Пламя заполняет собой весь коридор. Георгий уже едва виден. К совету Георгий прислушался, он лупит по стене руками и ногами, но она не поддается, и тогда он, задействуя последнее средство, врезается в стену лбом. Этого она не выдерживает. Вслед за развалившейся стеной обрушивается потолок, следует надрывающий барабанные перепонки треск, все обращается в пыль.
ГЕОРГИЙ на мертвой каменистой равнине. Серое небо пугающе нависает, грозная тишина навевает мысли о скором и печальном конце; Георгий пытается сбить наваждение, набирает рывками побольше воздуха и в полную силу орет. Свой голос он не услышал. Повторив попытку, Георгий понял, что здесь ему суждено молчать. Почему же? что за идея? открывающий рот Георгий разговаривает с собой вслух, но наружу сказанные им слова не выходят; Георгий ходит, жестикулирует и осекается.
Перед ним стоит рыцарь. В нечищенных доспехах, с вынутым из ножен мечом; шлем деформирован. Забрало опущено.
Завязать общение Георгий не в состоянии. Он напряженно выжидает.
Я к тебе, — сказал рыцарь.
Ты можешь говорить? — удивленно спросил Георгий.
И ты можешь, — ответил рыцарь. — Разве нет?
До того, как ты пришел, я не мог. Я бы не стал тебе врать. Ты не обезьяна?
Какая еще обезьяна? — возмутился рыцарь.
Она завела меня в лабиринт. Чтобы очутиться здесь, я из него вырвался, и я бы не сказал, что усилия того стоили.
Ты был не в лабиринте, — сказал рыцарь.
Я шел по прямому коридору. Ты, смотрю, в курсе… как думаешь, мне надо тебе доверять?
Мы с тобой встретились ненадолго. Сейчас тут произойдет убийство, и мы после него не расстанемся, но кто-то из нас будет жив, а кому-то придется послужить второму — живому. Для великих свершений рожденному.

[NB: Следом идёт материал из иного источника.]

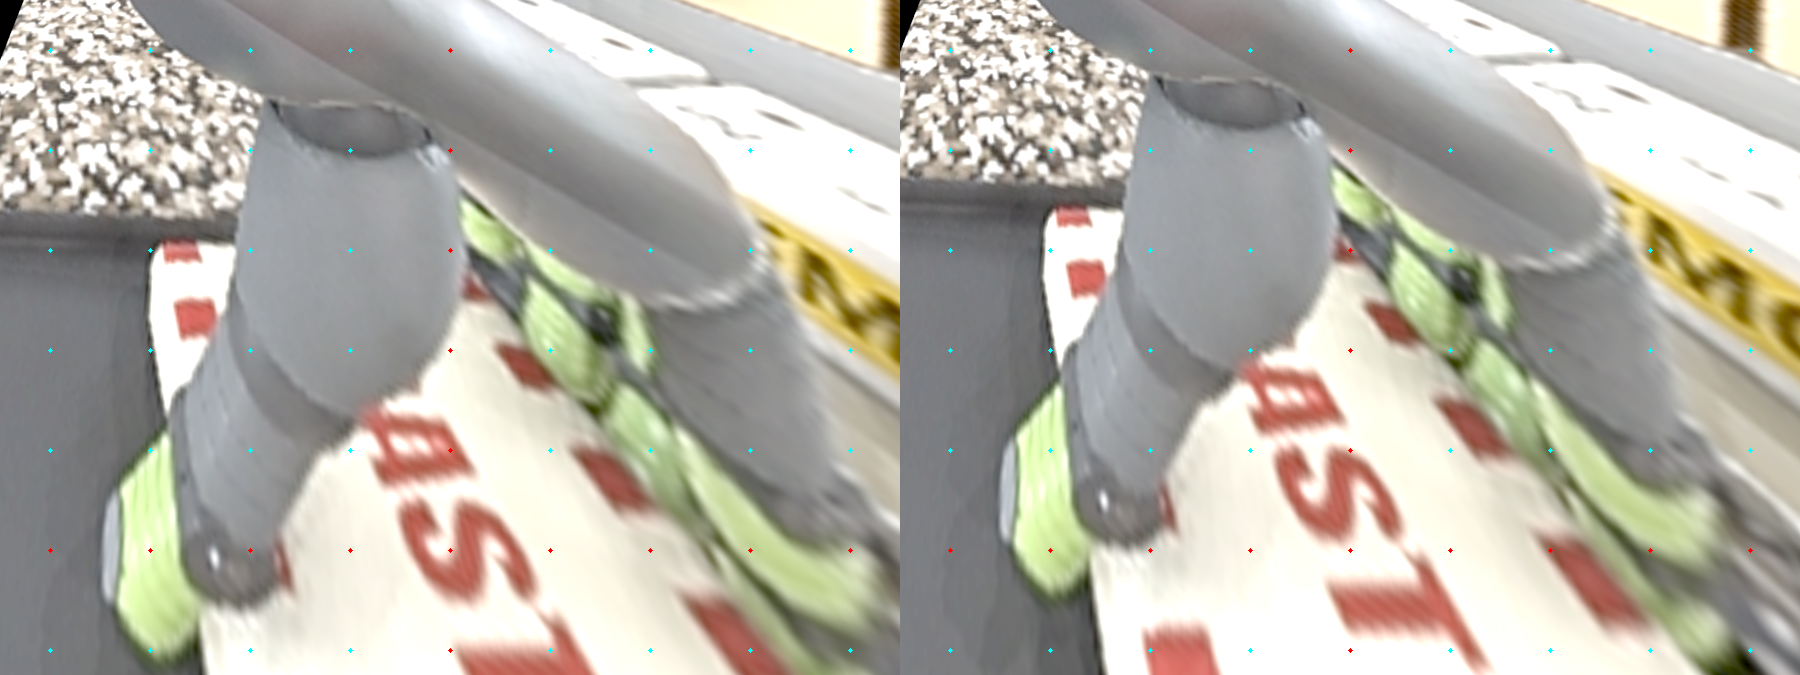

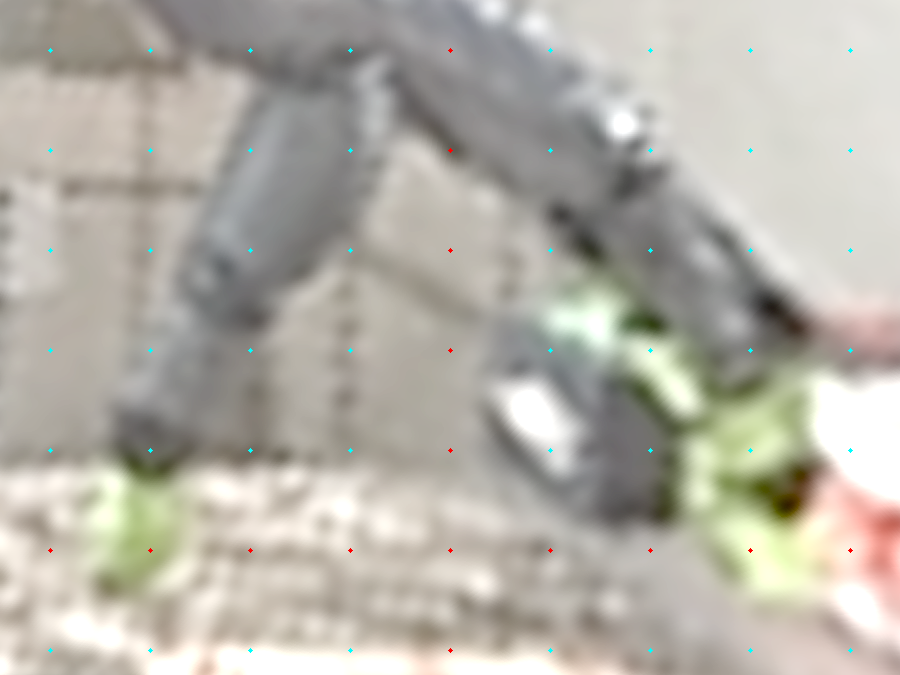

Ты о себе? — спросил Георгий.
В моем распоряжении меч.
И ты меня… безоружного. Вероятно, напополам.
Не я тебя, а ты меня, — сказал рыцарь. — Убив меня, ты сядешь на мое тело и полетишь. Я сделаюсь для летательным аппаратом, который доставит тебя в следующий пункт назначения. Вернее, предназначения — на мелочи мы не размениваемся. Не щадя дарованной нам жизни, преследуем настоящие цели. Прогрызаем глубинные ходы, прорываемся к неизведанному — я высказался за тебя.

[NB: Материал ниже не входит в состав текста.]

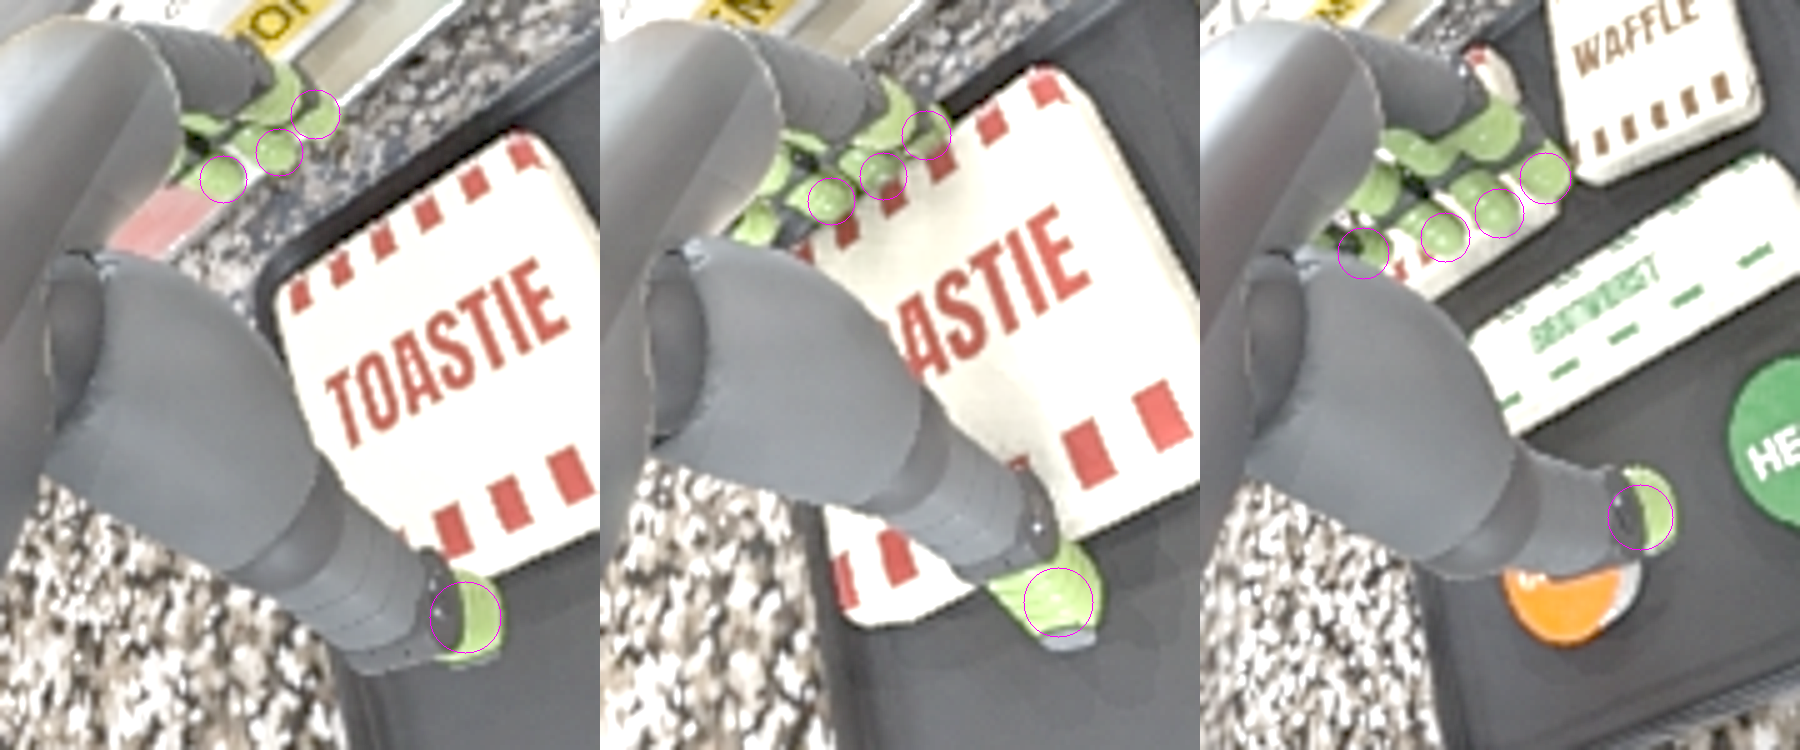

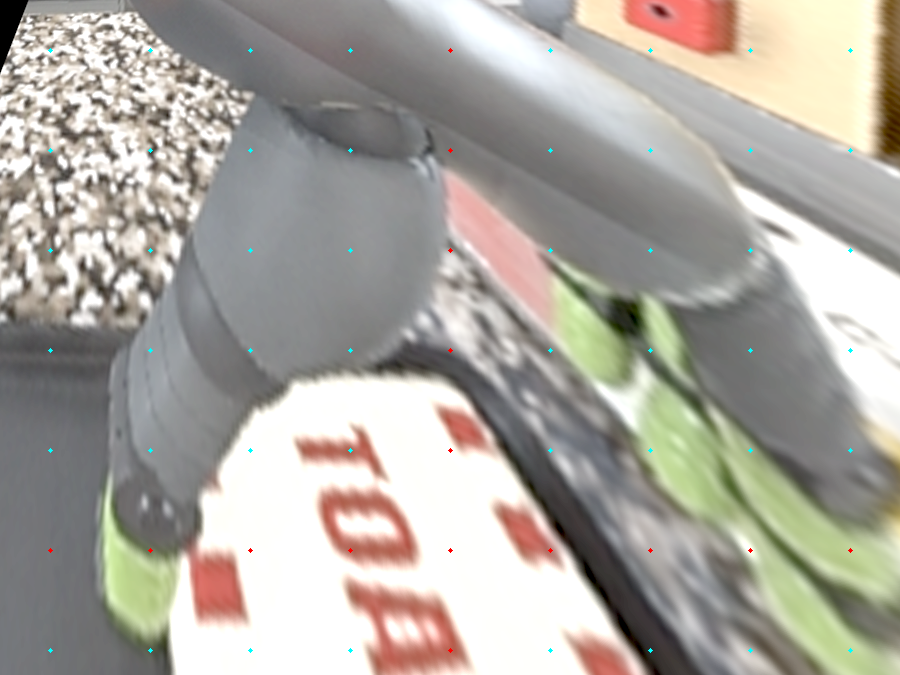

Я не возражаю, — сказал Георгий. — Ты не погрешил против истины.
О доспехах не беспокойся — мой меч проткнет их без проблем. Отведи руку и бей мне в живот. И вгоняй его сильней, чтобы я не мучился: я волнуюсь не за себя, к адской боли я равнодушен, в тревоге за тебя причина — пока я не умру, ты никуда не улетишь.
А лететь мне необходимо, — пробормотал Георгий.

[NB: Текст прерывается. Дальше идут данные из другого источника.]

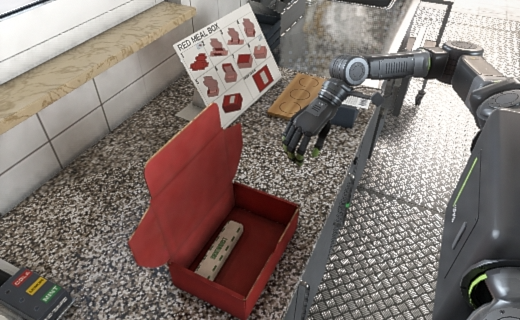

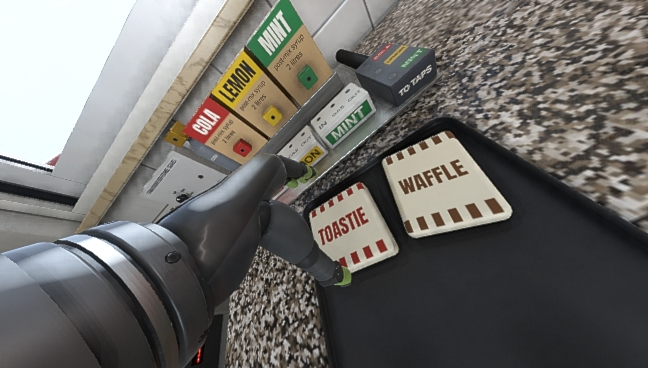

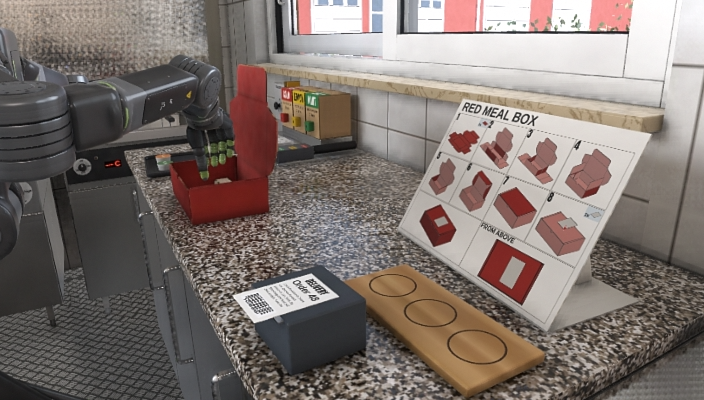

Убивай и полетишь, — протягивая меч, сказал рыцарь. — Только потом не выбрасывай. В будущем мой меч тебе неоднократно понадобится.
Отличный меч… и рукоятка точно по моей руке…
Ты не болтай! — крикнул рыцарь. — Вонзай!
Тише… ты на меня не кричи. Твоя участь определена, и не мне ее изменять, хотя я вправе тебя пожалеть… но тогда я не полечу, а ты говорил, что мне нужно лелеть. Ты говорил дело. — Вогнав в собеседника меч, Георгий вытянул свободную руку и закрыл рыцарю глаза. — Ты не падай. Я разрешаю тебе постоять. Ох, поспешил я, ну что же я… ты же не сказал, куда мне лететь. Скорей скажи, скажи… ты не умер? Он умер. А вокруг никакого ориентира — все одинаковое. Остается полагаться на интуицию.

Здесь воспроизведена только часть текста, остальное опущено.